L'entreprise O______ a, pour sa part, facturé à K______SA une somme de 5'940 fr. pour le démontage et le transport de la grue.

C. a. Par acte du 26 août 2013, A______SA a requis du Tribunal de première instance, à titre de mesures superprovisionnelles et provisionnelles, l'inscription provisoire en sa faveur d’une hypothèque légale des artisans et entrepreneurs à hauteur de 142'080 fr. 65, avec intérêts à 5% dès le 5 mai 2013, sur chacune des parcelles no 1______, no 2______, no 3______, no 4______ et no 5______ de la commune d'Onex.

A______SA a notamment exposé avoir une créance de 676'574 fr. 45 envers K______SA, cette dernière ayant cessé de payer les factures relatives au chantier depuis le mois d'octobre 2012. Ce montant devait être réparti à raison d'un cinquième sur chacune des parcelles susmentionnées compte tenu du fait que les travaux avaient été effectués en bloc et en commun. De plus, les montants à inscrire devaient être majorés de 5%, des variations dans ces montants pouvant apparaître après établissement de décomptes séparés pour chaque parcelle.

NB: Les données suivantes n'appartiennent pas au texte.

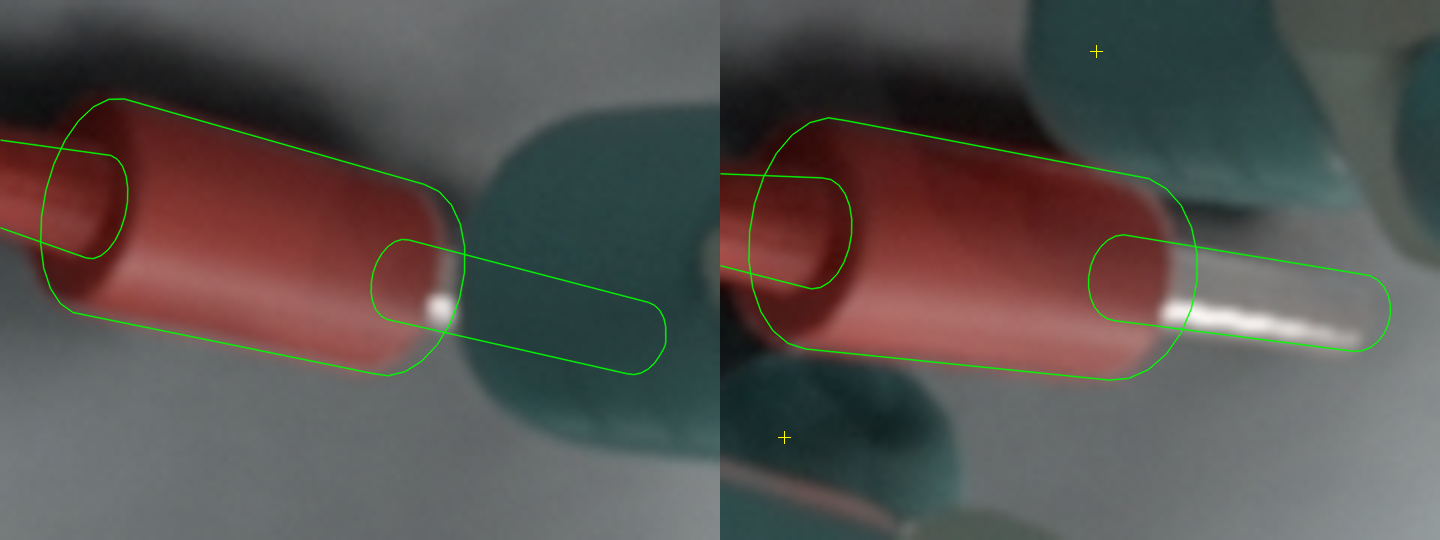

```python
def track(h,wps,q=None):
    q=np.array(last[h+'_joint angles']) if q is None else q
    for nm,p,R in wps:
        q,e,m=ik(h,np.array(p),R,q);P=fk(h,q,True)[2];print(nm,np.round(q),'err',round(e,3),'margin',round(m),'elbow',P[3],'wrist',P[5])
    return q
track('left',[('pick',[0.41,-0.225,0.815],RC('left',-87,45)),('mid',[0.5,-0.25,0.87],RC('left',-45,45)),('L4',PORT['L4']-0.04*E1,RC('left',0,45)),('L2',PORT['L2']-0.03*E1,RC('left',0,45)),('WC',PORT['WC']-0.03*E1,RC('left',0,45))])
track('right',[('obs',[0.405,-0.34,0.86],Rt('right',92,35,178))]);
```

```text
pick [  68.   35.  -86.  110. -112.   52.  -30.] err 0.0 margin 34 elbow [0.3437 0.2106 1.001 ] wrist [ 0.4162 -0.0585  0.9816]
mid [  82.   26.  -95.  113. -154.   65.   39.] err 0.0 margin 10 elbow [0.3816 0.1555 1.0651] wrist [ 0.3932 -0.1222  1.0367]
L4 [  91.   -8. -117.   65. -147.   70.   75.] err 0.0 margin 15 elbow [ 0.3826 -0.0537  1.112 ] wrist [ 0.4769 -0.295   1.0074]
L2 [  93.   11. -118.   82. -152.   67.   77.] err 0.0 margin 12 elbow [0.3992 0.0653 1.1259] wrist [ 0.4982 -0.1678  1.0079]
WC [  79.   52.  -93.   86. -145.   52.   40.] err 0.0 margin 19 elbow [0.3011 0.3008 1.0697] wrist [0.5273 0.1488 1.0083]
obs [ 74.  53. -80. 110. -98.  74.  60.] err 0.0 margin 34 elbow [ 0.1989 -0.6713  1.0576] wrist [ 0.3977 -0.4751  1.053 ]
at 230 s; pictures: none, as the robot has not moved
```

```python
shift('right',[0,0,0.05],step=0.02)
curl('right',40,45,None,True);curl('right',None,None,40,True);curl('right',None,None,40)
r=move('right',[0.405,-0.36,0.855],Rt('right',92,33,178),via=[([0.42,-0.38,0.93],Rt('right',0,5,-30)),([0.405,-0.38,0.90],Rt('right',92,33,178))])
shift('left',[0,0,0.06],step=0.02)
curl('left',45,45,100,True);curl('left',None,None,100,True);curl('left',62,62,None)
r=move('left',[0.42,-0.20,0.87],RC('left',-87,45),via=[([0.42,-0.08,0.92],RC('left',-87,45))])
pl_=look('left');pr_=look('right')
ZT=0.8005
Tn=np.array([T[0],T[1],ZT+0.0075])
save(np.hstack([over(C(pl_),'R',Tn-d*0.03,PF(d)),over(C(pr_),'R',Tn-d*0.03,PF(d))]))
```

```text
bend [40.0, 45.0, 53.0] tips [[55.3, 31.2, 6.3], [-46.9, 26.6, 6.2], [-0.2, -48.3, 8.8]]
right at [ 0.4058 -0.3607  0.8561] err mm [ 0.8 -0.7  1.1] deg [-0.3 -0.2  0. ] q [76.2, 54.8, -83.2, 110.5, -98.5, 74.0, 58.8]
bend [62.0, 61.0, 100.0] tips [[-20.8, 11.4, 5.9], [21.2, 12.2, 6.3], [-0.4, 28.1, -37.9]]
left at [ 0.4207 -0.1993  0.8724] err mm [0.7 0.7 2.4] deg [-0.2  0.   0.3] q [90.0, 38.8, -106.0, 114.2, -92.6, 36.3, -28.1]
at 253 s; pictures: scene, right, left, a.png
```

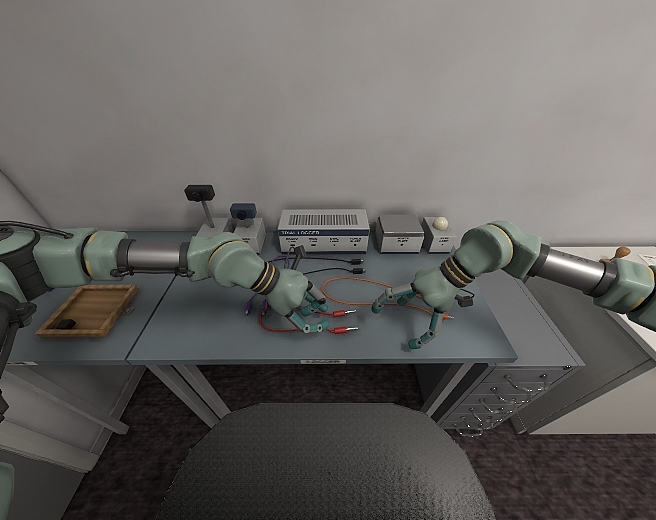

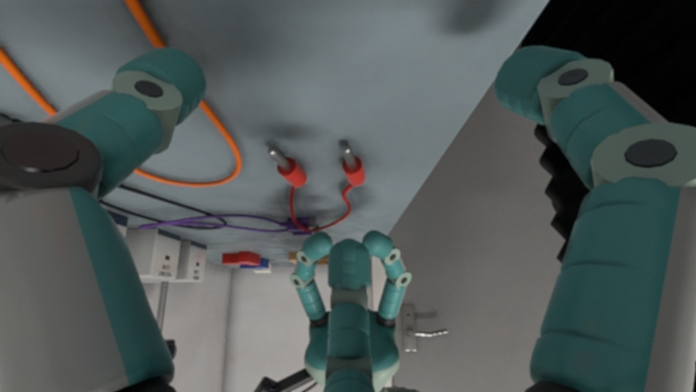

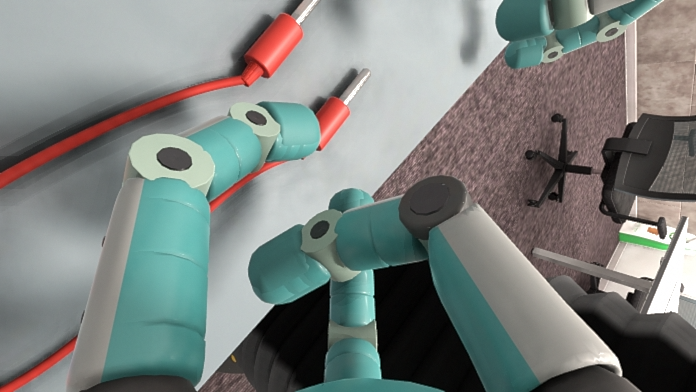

b. Par ordonnance provisoire du 30 août 2013, le Tribunal de première instance, statuant sur mesures superprovisionnelles, a ordonné l’inscription de l’hypothèque légale requise jusqu’à l’exécution de sa prochaine décision. Cette inscription a été opérée provisoirement par le Registre foncier le 2 septembre 2013 selon l'allégué non contesté de A______SA.

c. Invités à se déterminer sur la requête déposée par A______SA, les intimés ont conclu, sous suite de frais judiciaires et dépens, au déboutement de cette dernière de toutes ses conclusions.

d. Lors de l'audience qui s'est tenue devant le Tribunal de première instance le 18 novembre 2013, les parties ont persisté dans leurs conclusions respectives.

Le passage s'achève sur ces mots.